An initiative to help raise the pay of workers has received $320,000 in government funding.
The Manatee Sarasota Workforce Funders Collaborative, designed to move low-wage employees into higher-paying jobs, has received $200,000 from Sarasota County and $120,000 from the Newtown Community Redevelopment Agency.
The county’s funding is over a four-year period to provide job training while the Newtown CRA’s is over a three-year period to provide job training to Newtown residents and employers.
“We are very excited Sarasota has joined this bi-county initiative,” said Mireya Eavey, director of the collaborative, said in a press release.
The City of Bradenton Central Community Redevelopment Agency and the City of Bradenton Downtown Development Authority previously authorized funding of $200,000 each over four years.
The collaborative was formed in 2009 with a $1 million grant from the John S. and James L. Knight Foundation along with the Bradenton Central CRA, the Bradenton DDA, the Gulf Coast Community Foundation of Venice Inc., Bank of America and the Manatee County Action Agency.
The group previously was awarded five grants totaling $35,457 for worker training at local health care facilities. Tidewell Hospice and Palliative Care was the largest grant recipient. The Manatee County health care provider received a $19,350 grant it will match to train and certify 60 registered nurses.

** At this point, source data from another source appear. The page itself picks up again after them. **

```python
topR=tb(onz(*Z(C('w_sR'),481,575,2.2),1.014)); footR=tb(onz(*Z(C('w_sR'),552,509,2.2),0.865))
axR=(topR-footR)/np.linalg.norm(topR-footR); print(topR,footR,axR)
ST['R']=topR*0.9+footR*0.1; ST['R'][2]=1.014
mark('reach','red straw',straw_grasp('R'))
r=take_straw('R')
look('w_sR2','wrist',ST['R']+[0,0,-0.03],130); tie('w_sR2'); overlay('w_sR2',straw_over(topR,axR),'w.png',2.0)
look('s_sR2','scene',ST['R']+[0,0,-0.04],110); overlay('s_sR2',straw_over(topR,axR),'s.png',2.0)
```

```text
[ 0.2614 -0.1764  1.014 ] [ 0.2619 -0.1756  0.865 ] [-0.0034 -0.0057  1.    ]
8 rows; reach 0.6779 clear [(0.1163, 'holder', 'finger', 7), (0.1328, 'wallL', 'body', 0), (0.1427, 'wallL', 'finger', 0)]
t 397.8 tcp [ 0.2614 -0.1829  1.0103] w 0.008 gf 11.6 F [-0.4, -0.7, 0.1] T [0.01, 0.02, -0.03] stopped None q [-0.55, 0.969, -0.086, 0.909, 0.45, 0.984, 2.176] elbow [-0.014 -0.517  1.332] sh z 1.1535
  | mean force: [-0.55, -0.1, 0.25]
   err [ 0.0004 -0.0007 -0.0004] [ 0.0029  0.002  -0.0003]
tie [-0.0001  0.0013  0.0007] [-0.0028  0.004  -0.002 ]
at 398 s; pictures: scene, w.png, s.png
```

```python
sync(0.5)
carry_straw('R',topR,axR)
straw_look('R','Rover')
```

Manatee Memorial Hospital received three grants from the collaborative: a $2,500 grant to train health information managers to become cancer registrars, $5,000 to train new nurses in surgery care and a $3,107 grant it will share with Blake Medical Center and Sarasota Memorial Hospital to train nurses as sexual assault nurse examiners.
The remainder of the $35,000 in grants went to Village on the Isle, a continuing-care retirement community in Venice, to train workers in electronic medical records.